正当此时,一个穿着灰布衫、帽檐压得极低的小厮小跑着来到他的马前,声音刻意压得低哑:“王爷,这一路山高水远,您可要换乘马车歇息?”
昭宴霖闻言低头,看向那小厮。帽檐阴影下,只能看见一小片暗黄粗糙的皮肤和抿紧的嘴唇,但那挺直的站姿和那双飞快抬眸瞥了他一眼又迅速低下的眼睛……却莫名熟悉。
他心中顿时了然,又好气又好笑,面上却不动声色,只微微颔首,语气平淡无波:“嗯。本王正有些乏了,便换马车吧。”
他顿了顿,目光落在那个仍低着头的“小厮”身上,唇角勾起一丝几不可察的弧度,慢条斯理地补充道:“你,过来。上车伺候。”
马车帘幕落下,将外界的喧嚣与窥探隔绝开来。狭小的空间里,只剩下两人轻微的呼吸声。
昭宴霖仔细端详着阿韫此刻的妆容,眼底漾开毫不掩饰的赞赏与笑意,伸手轻轻捏了捏她暗黄的脸颊:“这模样倒是新奇。好,做得聪明!我方才还在忧心,你这般容貌,混在男人堆里该如何遮掩才好。”他顿了顿,看向侍立一旁的辛夷,“这易容的手艺,回头仔细教教子信,日后或许用得着。”
话锋一转,他又对辛夷吩咐道:“取块湿帕子来,把这碍眼的妆容给你家姑娘擦了去。”辛夷连忙递上湿润的软帕。昭宴霖接过,却并未交给阿韫,而是亲自将她揽入怀中,动作轻柔地,一点点擦拭着她脸上那层暗黄的药膏。指腹偶尔擦过她真实的肌肤,带着温热的触感。
随着伪装的褪去,阿韫原本清丽绝伦的容貌渐渐显露出来,昭宴霖低头看着她,目光深邃,语气放缓了些:
“这药膏虽好,终日涂抹也伤肌肤。往后不必扮小厮了,”他指尖拂过她恢复白皙的额角,“你就跟在我身边,充作贴身侍女。容貌略用脂粉遮掩一二,不至太过惹眼即可。”
他顿了顿,解释道:“你若一直扮作小厮,我反倒不好为你安排单独的营帐起居,诸多不便。跟在我身边,最是方便,也无人敢轻易窥探。”
阿韫依言轻轻点头,略一思忖,还是将昔日与吴恙有过数面之缘的旧事,轻声向昭宴霖说了个大概。她语气平静,只作寻常交代,并无半分遮掩。
昭宴霖听罢,沉吟片刻,神色未见波澜,只淡淡道:“既如此,日常便戴上面纱吧。即便被他认出也无妨,想来他还不至于刻意害你。”他话锋忽的一转,嘴角牵起一丝半真半假的醋意,抬手抚过她的发丝,“我倒要防着他借故多看你几眼。”

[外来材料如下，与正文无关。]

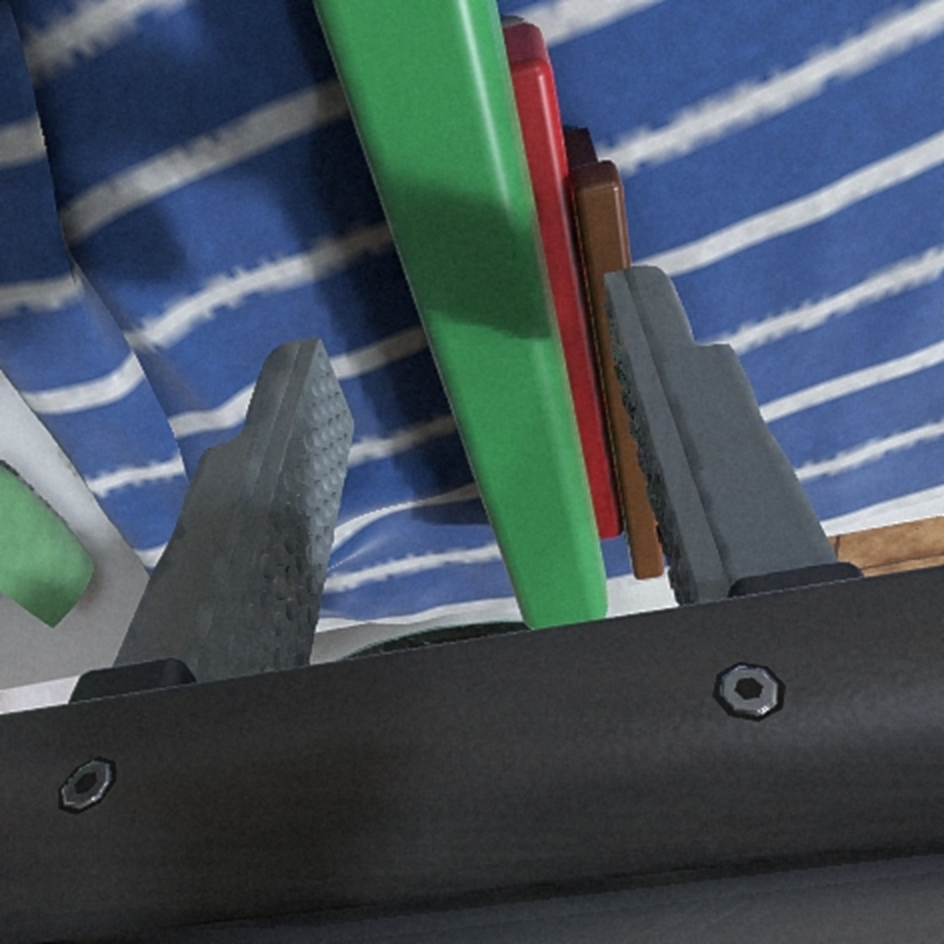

听他这般坦荡中带着调侃的回应,阿韫心口微微一暖。自相识至今,无论境况如何,他予她的,始终是这般毫无保留的信重与回护。她对他,或许情意尚未至浓烈深处,但这份日渐累积的安心与触动,却已悄悄在她心底扎了根,让她不禁生出几分期许,愿与身旁这人,一同尝遍这情爱里的酸甜百味。
昭宴霖见她眉眼间染上些许倦色,语气愈发温和:“早上起得那样早,定是乏了。我抱着你歇一会儿,到了驿站我再唤你。”
说着,他已将人轻轻揽入怀中,寻了个舒适的姿势。阿韫依偎在他坚实的胸膛前,鼻尖萦绕着令人安心的气息,从早晨到现在紧绷心弦渐渐松弛,不过片刻,便在他温暖安稳的怀抱里沉沉睡去。